Чтобы крестьяне снова не отказались от попутчика и заодно, чтобы отбить у них охоту рассказать что-то коменданту Анохры, Драго извлек из кармана золотой и поднял руку повыше.
– Плачу монету. Считай, вас благодарит в моем лице сам Правитель.
Крестьяне уставились на блестящую вещицу у путника в руке. Драго, ничего больше не спрашивая, запрыгнул на телегу.
5
Гурин, мчавшийся позади всех, размышлял о том, что передал ему комендант Лизии. И еще, как действовали трое гвардейцев, которых он выбрал.
Они были сильными и опытными воинами, готовыми выполнить любой приказ, самый абсурдный. Казалось, они вообще никогда ни о чем не задумывались. Даже Булох – командир их тройки.
Булох был крупнее Гурина. Шрам и Камень тоже были крупнее Гурина. Их теперешний предводитель, сам достаточно мощный мужчина, уступал им по габаритам, и лишь природная гибкость и реакция делали его сильнее в поединке с каждым из них в отдельности. И, конечно, Гурин оказался бы бессилен против двоих из них.
Это не касалось силы ума: здесь Гурин дал бы фору всем троим. Из них ближе к Гурину был Булох. Светлый, с бледно-голубыми глазами, он источал свирепую наглость и обладал хоть какими-то задатками руководителя. Ничего подобного не было у Камня и Шрама. Выросшие в бедных крестьянских семьях, оба в ранней юности за долги родителей попали в кабалу к крупным городским ремесленникам и уже оттуда перекочевали в личную гвардию Правителя.

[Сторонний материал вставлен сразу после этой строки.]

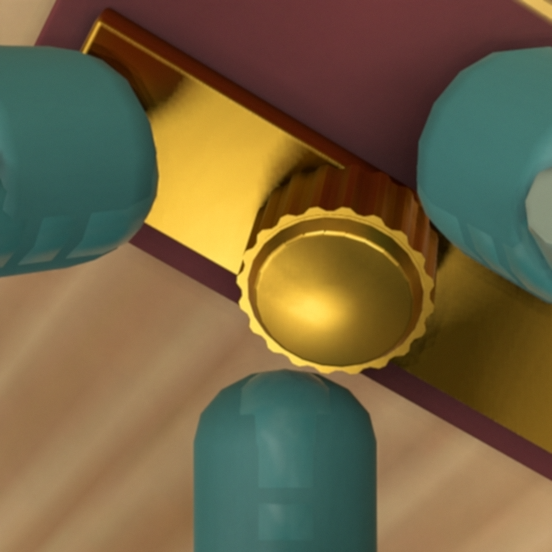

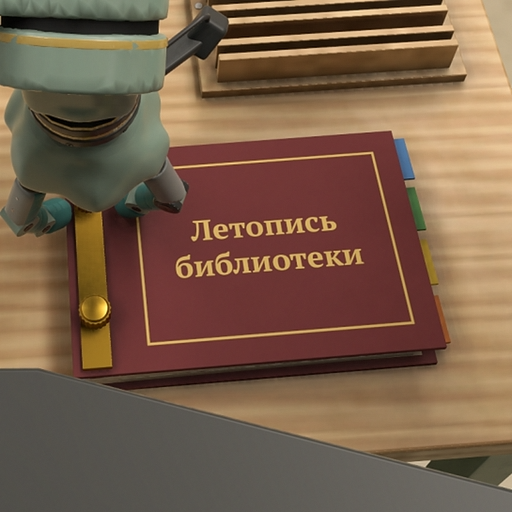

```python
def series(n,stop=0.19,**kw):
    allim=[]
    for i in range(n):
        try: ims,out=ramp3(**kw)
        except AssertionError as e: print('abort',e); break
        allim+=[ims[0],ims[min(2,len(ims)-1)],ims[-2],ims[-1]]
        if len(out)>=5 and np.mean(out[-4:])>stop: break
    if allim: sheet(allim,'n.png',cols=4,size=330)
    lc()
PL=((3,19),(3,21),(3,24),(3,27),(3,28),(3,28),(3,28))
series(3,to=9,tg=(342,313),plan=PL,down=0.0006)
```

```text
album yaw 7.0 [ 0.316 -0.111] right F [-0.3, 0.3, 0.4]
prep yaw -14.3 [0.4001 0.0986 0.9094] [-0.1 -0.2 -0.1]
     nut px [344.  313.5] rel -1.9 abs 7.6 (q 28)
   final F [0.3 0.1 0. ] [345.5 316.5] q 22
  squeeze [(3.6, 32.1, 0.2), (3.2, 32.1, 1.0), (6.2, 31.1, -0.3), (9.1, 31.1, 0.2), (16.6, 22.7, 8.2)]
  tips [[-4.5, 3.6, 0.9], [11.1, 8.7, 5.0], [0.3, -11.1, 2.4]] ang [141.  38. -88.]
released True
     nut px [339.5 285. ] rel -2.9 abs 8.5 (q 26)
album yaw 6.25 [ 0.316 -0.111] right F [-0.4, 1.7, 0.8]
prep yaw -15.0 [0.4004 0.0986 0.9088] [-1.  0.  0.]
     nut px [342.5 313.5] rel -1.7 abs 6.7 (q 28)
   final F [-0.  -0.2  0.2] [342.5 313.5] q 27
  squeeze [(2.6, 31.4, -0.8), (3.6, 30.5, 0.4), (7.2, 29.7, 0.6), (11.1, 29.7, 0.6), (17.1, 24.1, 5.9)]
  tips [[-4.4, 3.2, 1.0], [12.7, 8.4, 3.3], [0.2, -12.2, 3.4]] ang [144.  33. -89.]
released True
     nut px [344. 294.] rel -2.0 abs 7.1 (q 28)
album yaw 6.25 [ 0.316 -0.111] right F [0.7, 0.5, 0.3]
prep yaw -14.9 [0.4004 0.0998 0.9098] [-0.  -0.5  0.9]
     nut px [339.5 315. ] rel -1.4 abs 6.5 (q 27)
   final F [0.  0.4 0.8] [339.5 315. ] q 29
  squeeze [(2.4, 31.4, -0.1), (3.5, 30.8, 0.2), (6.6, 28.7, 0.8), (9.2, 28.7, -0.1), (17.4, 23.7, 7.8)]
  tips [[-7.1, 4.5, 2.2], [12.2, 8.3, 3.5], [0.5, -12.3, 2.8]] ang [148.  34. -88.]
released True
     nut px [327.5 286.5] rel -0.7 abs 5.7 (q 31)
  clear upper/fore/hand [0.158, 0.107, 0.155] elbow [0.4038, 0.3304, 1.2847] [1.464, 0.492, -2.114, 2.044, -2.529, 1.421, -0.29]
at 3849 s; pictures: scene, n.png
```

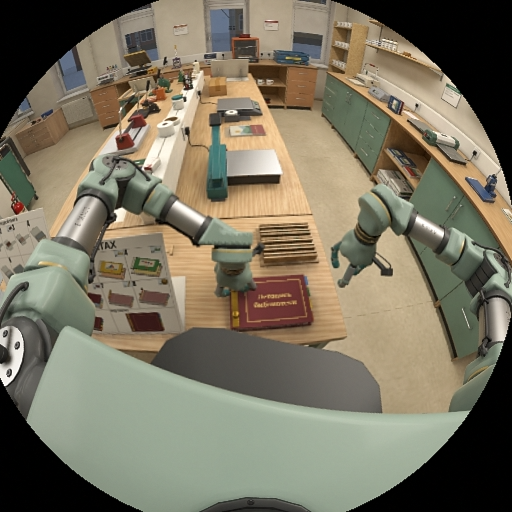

Камень, пучеглазый, неопрятный, заросший черной щетиной, получил свое имя из-за формы головы. Крупная, деформированная и угловатая, она действительно напоминала булыжник, валявшийся на вершине горы, где неугомонные ветры за десятилетия оставили в нем впадины для глаз и выделили уродливую челюсть. Шрам был обладателем давней жутковатой раны в виде трех полос на левой щеке, бледно-розоватых, с расстояния порождавших иллюзию обожженной кожи. Хирургически одинаковые полосы скорее являлись следами пытки, нежели какого-то поединка, Шрам никому не говорил правды. Оба, и Камень, и Шрам, брили головы, уродуя себя окончательно.
Казалось, им нужно было лишь хорошо поесть и хорошо поспать. И рвение, с которым они выполняли задание, объяснялось тем же – после окончания они выспятся лучше обычного и, возможно, устроят продолжительный пир.
Гурин рассматривал их спины и начинал понимать, что не все так просто, и задание отнюдь не выглядит прогулкой, как ему показалось сначала.